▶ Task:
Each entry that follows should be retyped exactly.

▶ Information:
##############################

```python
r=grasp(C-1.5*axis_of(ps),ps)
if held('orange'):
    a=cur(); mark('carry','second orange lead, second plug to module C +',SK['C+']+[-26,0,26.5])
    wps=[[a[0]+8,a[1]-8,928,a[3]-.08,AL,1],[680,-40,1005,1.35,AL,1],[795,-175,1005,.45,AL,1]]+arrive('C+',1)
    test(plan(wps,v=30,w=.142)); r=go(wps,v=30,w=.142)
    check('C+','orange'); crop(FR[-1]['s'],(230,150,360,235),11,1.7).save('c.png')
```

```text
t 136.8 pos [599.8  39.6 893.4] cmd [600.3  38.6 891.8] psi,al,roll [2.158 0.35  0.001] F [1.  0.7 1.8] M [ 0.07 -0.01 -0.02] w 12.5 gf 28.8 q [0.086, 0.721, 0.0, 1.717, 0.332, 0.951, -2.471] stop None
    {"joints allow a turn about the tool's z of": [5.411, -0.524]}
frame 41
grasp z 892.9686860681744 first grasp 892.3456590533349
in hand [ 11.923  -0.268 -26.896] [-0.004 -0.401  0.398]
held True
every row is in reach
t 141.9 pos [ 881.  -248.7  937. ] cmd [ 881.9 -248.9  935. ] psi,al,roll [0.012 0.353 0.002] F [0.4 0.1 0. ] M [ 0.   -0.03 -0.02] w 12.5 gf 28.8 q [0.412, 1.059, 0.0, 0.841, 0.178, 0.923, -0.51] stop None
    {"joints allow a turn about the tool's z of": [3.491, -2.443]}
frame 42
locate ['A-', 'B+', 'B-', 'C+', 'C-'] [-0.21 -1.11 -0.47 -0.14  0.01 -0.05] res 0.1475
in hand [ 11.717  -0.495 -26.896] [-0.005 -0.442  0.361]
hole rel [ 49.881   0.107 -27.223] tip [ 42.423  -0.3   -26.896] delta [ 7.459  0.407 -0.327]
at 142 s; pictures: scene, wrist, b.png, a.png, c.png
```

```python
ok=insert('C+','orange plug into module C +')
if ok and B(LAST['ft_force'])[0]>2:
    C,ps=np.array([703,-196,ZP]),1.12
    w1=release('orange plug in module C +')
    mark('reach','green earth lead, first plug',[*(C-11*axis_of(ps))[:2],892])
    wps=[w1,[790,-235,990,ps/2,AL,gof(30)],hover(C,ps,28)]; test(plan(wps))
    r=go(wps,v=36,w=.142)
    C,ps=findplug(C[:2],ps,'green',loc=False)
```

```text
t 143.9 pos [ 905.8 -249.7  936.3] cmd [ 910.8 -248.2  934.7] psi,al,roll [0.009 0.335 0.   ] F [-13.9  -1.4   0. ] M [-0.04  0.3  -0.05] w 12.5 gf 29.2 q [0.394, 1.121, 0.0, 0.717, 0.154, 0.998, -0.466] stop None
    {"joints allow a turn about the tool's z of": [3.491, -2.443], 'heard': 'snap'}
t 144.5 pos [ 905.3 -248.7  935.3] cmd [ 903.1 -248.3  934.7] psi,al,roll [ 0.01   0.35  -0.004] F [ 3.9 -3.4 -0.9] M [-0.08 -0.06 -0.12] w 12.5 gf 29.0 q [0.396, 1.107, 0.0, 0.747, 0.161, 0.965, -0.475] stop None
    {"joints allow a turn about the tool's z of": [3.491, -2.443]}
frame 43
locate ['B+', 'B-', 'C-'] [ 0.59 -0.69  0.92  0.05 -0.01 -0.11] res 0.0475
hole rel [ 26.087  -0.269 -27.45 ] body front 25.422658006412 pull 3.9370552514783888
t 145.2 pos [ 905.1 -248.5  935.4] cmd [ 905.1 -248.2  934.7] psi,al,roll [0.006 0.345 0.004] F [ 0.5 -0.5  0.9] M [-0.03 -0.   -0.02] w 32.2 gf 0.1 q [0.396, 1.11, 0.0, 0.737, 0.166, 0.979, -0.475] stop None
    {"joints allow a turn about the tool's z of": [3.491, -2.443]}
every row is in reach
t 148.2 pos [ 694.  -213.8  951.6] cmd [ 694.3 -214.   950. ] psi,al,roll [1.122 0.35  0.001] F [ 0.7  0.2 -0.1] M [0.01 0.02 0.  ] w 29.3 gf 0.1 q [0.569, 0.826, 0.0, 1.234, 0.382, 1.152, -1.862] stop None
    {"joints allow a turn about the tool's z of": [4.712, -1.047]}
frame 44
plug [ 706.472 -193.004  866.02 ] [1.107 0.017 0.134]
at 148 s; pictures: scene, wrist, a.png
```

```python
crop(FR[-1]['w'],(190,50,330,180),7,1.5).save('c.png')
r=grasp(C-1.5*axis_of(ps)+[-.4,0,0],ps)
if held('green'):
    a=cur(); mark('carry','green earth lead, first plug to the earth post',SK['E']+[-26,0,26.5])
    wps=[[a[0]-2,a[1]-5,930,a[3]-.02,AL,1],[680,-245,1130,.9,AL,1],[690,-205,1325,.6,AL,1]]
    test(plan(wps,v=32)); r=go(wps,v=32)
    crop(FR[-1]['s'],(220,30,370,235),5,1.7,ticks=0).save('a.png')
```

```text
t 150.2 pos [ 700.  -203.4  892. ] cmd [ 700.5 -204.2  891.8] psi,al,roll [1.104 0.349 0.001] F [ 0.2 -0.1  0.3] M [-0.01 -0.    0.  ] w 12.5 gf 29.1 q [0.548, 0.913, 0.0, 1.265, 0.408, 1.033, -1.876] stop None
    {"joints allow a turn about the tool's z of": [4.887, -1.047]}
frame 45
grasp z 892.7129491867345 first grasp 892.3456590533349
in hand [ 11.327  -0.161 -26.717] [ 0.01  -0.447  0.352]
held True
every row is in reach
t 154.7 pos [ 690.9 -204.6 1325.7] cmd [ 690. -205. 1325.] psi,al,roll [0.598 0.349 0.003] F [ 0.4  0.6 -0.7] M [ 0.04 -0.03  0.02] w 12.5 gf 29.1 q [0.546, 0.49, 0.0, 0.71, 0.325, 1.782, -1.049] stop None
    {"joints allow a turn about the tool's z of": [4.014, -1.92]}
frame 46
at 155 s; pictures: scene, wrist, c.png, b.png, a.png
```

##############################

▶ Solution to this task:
```python
r=grasp(C-1.5*axis_of(ps),ps)
if held('orange'):
    a=cur(); mark('carry','second orange lead, second plug to module C +',SK['C+']+[-26,0,26.5])
    wps=[[a[0]+8,a[1]-8,928,a[3]-.08,AL,1],[680,-40,1005,1.35,AL,1],[795,-175,1005,.45,AL,1]]+arrive('C+',1)
    test(plan(wps,v=30,w=.142)); r=go(wps,v=30,w=.142)
    check('C+','orange'); crop(FR[-1]['s'],(230,150,360,235),11,1.7).save('c.png')
```

```text
t 136.8 pos [599.8  39.6 893.4] cmd [600.3  38.6 891.8] psi,al,roll [2.158 0.35  0.001] F [1.  0.7 1.8] M [ 0.07 -0.01 -0.02] w 12.5 gf 28.8 q [0.086, 0.721, 0.0, 1.717, 0.332, 0.951, -2.471] stop None
    {"joints allow a turn about the tool's z of": [5.411, -0.524]}
frame 41
grasp z 892.9686860681744 first grasp 892.3456590533349
in hand [ 11.923  -0.268 -26.896] [-0.004 -0.401  0.398]
held True
every row is in reach
t 141.9 pos [ 881.  -248.7  937. ] cmd [ 881.9 -248.9  935. ] psi,al,roll [0.012 0.353 0.002] F [0.4 0.1 0. ] M [ 0.   -0.03 -0.02] w 12.5 gf 28.8 q [0.412, 1.059, 0.0, 0.841, 0.178, 0.923, -0.51] stop None
    {"joints allow a turn about the tool's z of": [3.491, -2.443]}
frame 42
locate ['A-', 'B+', 'B-', 'C+', 'C-'] [-0.21 -1.11 -0.47 -0.14  0.01 -0.05] res 0.1475
in hand [ 11.717  -0.495 -26.896] [-0.005 -0.442  0.361]
hole rel [ 49.881   0.107 -27.223] tip [ 42.423  -0.3   -26.896] delta [ 7.459  0.407 -0.327]
at 142 s; pictures: scene, wrist, b.png, a.png, c.png
```

```python
ok=insert('C+','orange plug into module C +')
if ok and B(LAST['ft_force'])[0]>2:
    C,ps=np.array([703,-196,ZP]),1.12
    w1=release('orange plug in module C +')
    mark('reach','green earth lead, first plug',[*(C-11*axis_of(ps))[:2],892])
    wps=[w1,[790,-235,990,ps/2,AL,gof(30)],hover(C,ps,28)]; test(plan(wps))
    r=go(wps,v=36,w=.142)
    C,ps=findplug(C[:2],ps,'green',loc=False)
```

```text
t 143.9 pos [ 905.8 -249.7  936.3] cmd [ 910.8 -248.2  934.7] psi,al,roll [0.009 0.335 0.   ] F [-13.9  -1.4   0. ] M [-0.04  0.3  -0.05] w 12.5 gf 29.2 q [0.394, 1.121, 0.0, 0.717, 0.154, 0.998, -0.466] stop None
    {"joints allow a turn about the tool's z of": [3.491, -2.443], 'heard': 'snap'}
t 144.5 pos [ 905.3 -248.7  935.3] cmd [ 903.1 -248.3  934.7] psi,al,roll [ 0.01   0.35  -0.004] F [ 3.9 -3.4 -0.9] M [-0.08 -0.06 -0.12] w 12.5 gf 29.0 q [0.396, 1.107, 0.0, 0.747, 0.161, 0.965, -0.475] stop None
    {"joints allow a turn about the tool's z of": [3.491, -2.443]}
frame 43
locate ['B+', 'B-', 'C-'] [ 0.59 -0.69  0.92  0.05 -0.01 -0.11] res 0.0475
hole rel [ 26.087  -0.269 -27.45 ] body front 25.422658006412 pull 3.9370552514783888
t 145.2 pos [ 905.1 -248.5  935.4] cmd [ 905.1 -248.2  934.7] psi,al,roll [0.006 0.345 0.004] F [ 0.5 -0.5  0.9] M [-0.03 -0.   -0.02] w 32.2 gf 0.1 q [0.396, 1.11, 0.0, 0.737, 0.166, 0.979, -0.475] stop None
    {"joints allow a turn about the tool's z of": [3.491, -2.443]}
every row is in reach
t 148.2 pos [ 694.  -213.8  951.6] cmd [ 694.3 -214.   950. ] psi,al,roll [1.122 0.35  0.001] F [ 0.7  0.2 -0.1] M [0.01 0.02 0.  ] w 29.3 gf 0.1 q [0.569, 0.826, 0.0, 1.234, 0.382, 1.152, -1.862] stop None
    {"joints allow a turn about the tool's z of": [4.712, -1.047]}
frame 44
plug [ 706.472 -193.004  866.02 ] [1.107 0.017 0.134]
at 148 s; pictures: scene, wrist, a.png
```

```python
crop(FR[-1]['w'],(190,50,330,180),7,1.5).save('c.png')
r=grasp(C-1.5*axis_of(ps)+[-.4,0,0],ps)
if held('green'):
    a=cur(); mark('carry','green earth lead, first plug to the earth post',SK['E']+[-26,0,26.5])
    wps=[[a[0]-2,a[1]-5,930,a[3]-.02,AL,1],[680,-245,1130,.9,AL,1],[690,-205,1325,.6,AL,1]]
    test(plan(wps,v=32)); r=go(wps,v=32)
    crop(FR[-1]['s'],(220,30,370,235),5,1.7,ticks=0).save('a.png')
```

```text
t 150.2 pos [ 700.  -203.4  892. ] cmd [ 700.5 -204.2  891.8] psi,al,roll [1.104 0.349 0.001] F [ 0.2 -0.1  0.3] M [-0.01 -0.    0.  ] w 12.5 gf 29.1 q [0.548, 0.913, 0.0, 1.265, 0.408, 1.033, -1.876] stop None
    {"joints allow a turn about the tool's z of": [4.887, -1.047]}
frame 45
grasp z 892.7129491867345 first grasp 892.3456590533349
in hand [ 11.327  -0.161 -26.717] [ 0.01  -0.447  0.352]
held True
every row is in reach
t 154.7 pos [ 690.9 -204.6 1325.7] cmd [ 690. -205. 1325.] psi,al,roll [0.598 0.349 0.003] F [ 0.4  0.6 -0.7] M [ 0.04 -0.03  0.02] w 12.5 gf 29.1 q [0.546, 0.49, 0.0, 0.71, 0.325, 1.782, -1.049] stop None
    {"joints allow a turn about the tool's z of": [4.014, -1.92]}
frame 46
at 155 s; pictures: scene, wrist, c.png, b.png, a.png
```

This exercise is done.